Operator: Good day, and thank you for standing by. Welcome to the Vroom’s Third Quarter 2023 Conference Call. At this time, all participants are in a listen only mode. After the speakers’ presentation, there will be a question-and-answer session. [Operator Instructions] Please be advised that today’s conference is being recorded. I would now like to hand the conference over to your first speaker today, Jon Sandison, VP of Investor Relations. Jon, please go ahead.

Jon Sandison: Thank you, operator. Good morning, everyone, and welcome to Vroom’s third quarter 2023 earnings call. Joining us on the call today are Tom Shortt, Chief Executive Officer; and Bob Krakowiak, Chief Financial Officer. Please note this call will be simultaneously webcast on the Investor Relations section of the company’s corporate website at ir.vroom.com. The third quarter 2023 earnings release and earnings presentation are also posted to the Investor Relations website. Before we begin, please note that the discussion today includes forward-looking statements within the meaning of the federal securities laws, including but not limited to statements about Vroom’s operations and future financial performance. These and other forward-looking statements are based on management’s current assumptions and are neither promises nor guarantees and are subject to a number of risks, uncertainties and other important factors that may cause actual results to differ materially.

A customer smiling delightedly after driving away in their new car from the automotive retail shop.

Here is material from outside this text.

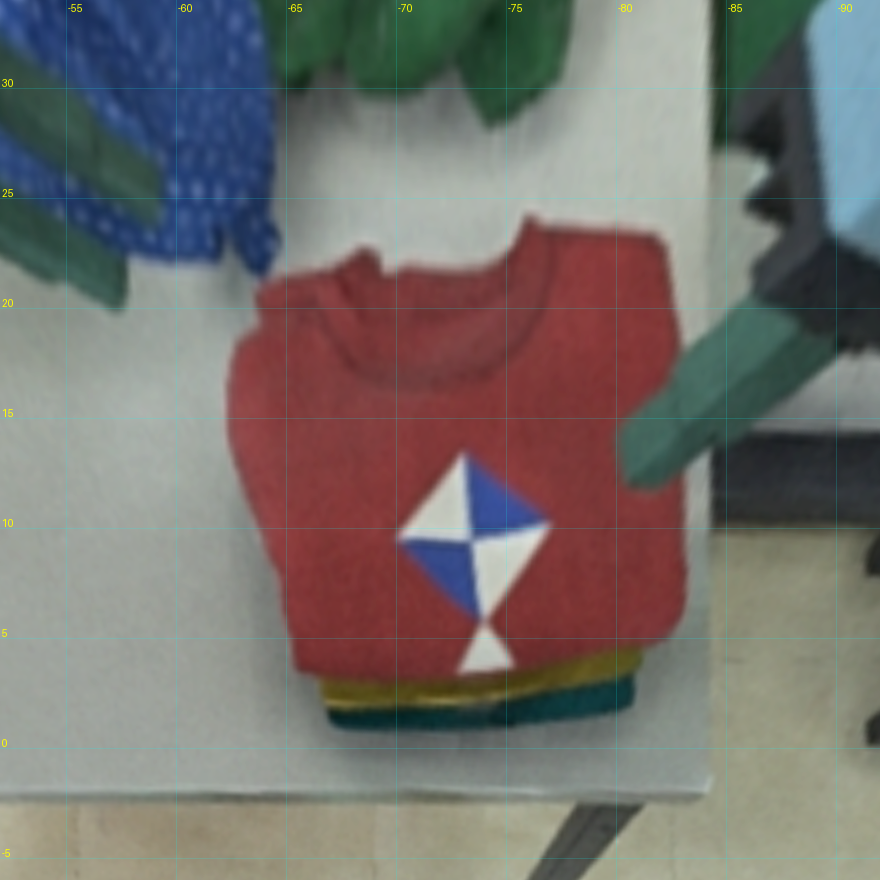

We direct you to the company’s most recent SEC filings, including the Risk Factors section of Vroom’s most recent Form 10-K for the year ended December 31, 2022, as updated by our quarterly report on Form 10-Q for the three months ended September 30, 2023. For additional discussion of factors that could cause actual results to differ materially from those in the forward-looking statements. Please note further that today’s discussion, including the forward-looking statements speak only as of the date of this call and Vroom assumes no obligation to update such statements based on future developments or otherwise. The company may also discuss certain non-GAAP financial measures during today’s call. You can find a presentation of the most directly comparable GAAP measures and a reconciliation of those measures in the third quarter 2023 earnings release and earnings presentation.

I’d like to now hand the conference over to Tom Shortt, Chief Executive Officer. Tom?

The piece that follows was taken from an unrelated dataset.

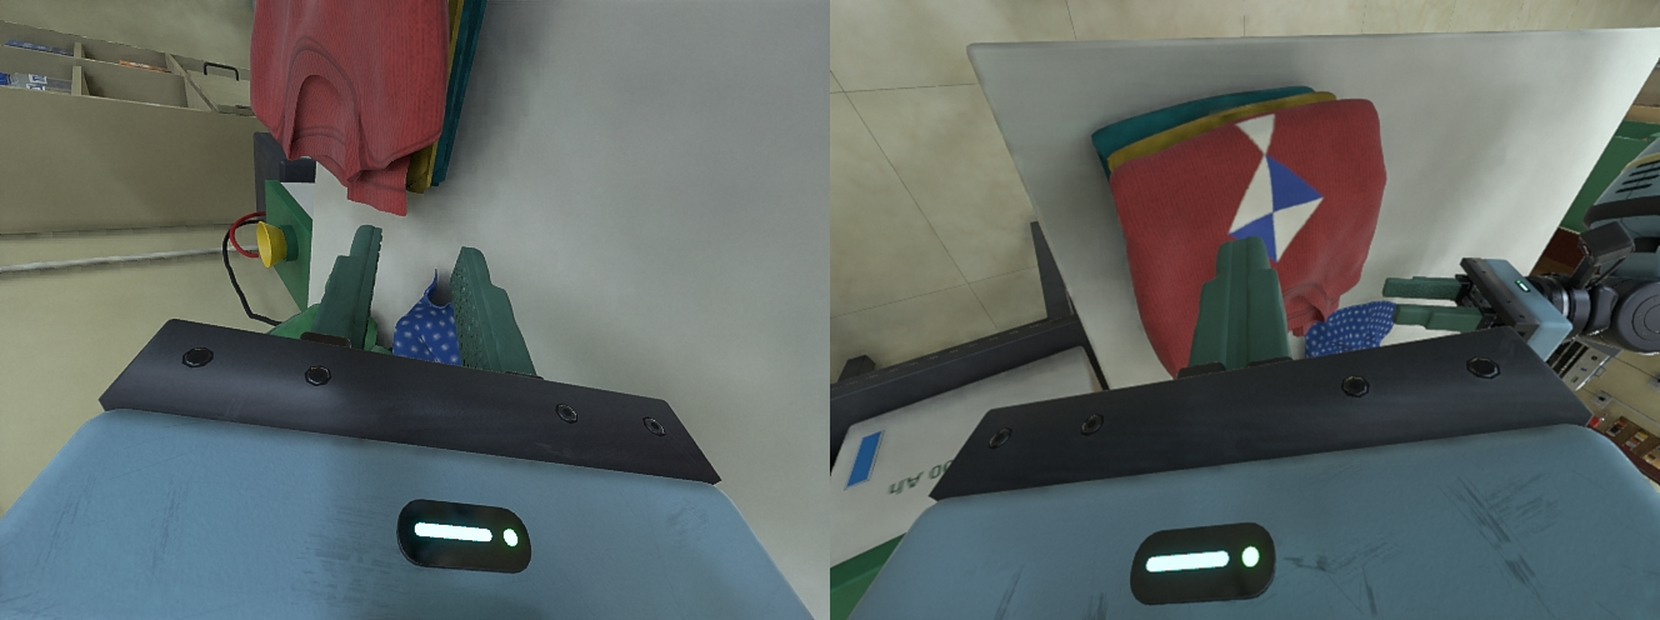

Tom Shortt: Thank you, Jon, and thank you to all of our investors, analysts, Vroommates, UACC colleagues and partners who are joining us today. Starting on Slide 3. During the third quarter, we continued to work towards our goal of resuming growth selling through aged inventory and improving variable and fixed costs per unit in alignment with our three key objectives and four strategic initiatives. On Slide 4, our third quarter highlights. During the third quarter, we recognized an adjusted EBITDA loss of $64.5 million, an $8.2 million sequential increased loss. Our results were negatively impacted by higher realized net losses and a negative mark-to-market of finance receivables originated in late 2022 and early 2023 at UACC due to unfavorable portfolio performance.

We made changes in underwriting criteria earlier this year that we expect to lead to improved delinquency trends. E-commerce units grew approximately 11% sequentially. As we pivot the business towards growth, we remain focused on reducing variable and fixed costs per unit while driving the right mix of marketing spend, unit growth rate, and GPPU. E-commerce GPPU increased from $2,954 to $3,144 sequentially benefiting from an increase in mix of unaged units sold within the quarter. We are making progress on our long-term roadmap and our four strategic initiatives. We reduced our adjusted SG&A $3.1 million sequentially on an 11% increase in unit volume. We are updating the range of our full year 2023 guidance to an adjusted EBITDA loss of $225 million to $245 million, primarily driven by the higher realized losses and negative mark-to-market at UACC as previously discussed.

Additionally, we are updating our year-end cash and cash equivalents guidance to a range of $137 million to $162 million. Moving to Slide 5. During Investor Day in May of 2022, we outlined the unit economic drivers behind our four strategic initiatives that we believe are key to building a profitable business. We have been providing quarterly updates on the progress on each driver. For Q3, GPPU was $3,144, a $190 sequential improvement primarily driven by an improved mix of unaged and aged units. During the third quarter, as a result of legacy title issues, 34% of our units sold were held greater than 180 days, compared to 80% in the second quarter, 77% in the first quarter, 75% in the fourth quarter of 2022, and 49% in the third quarter of 2022.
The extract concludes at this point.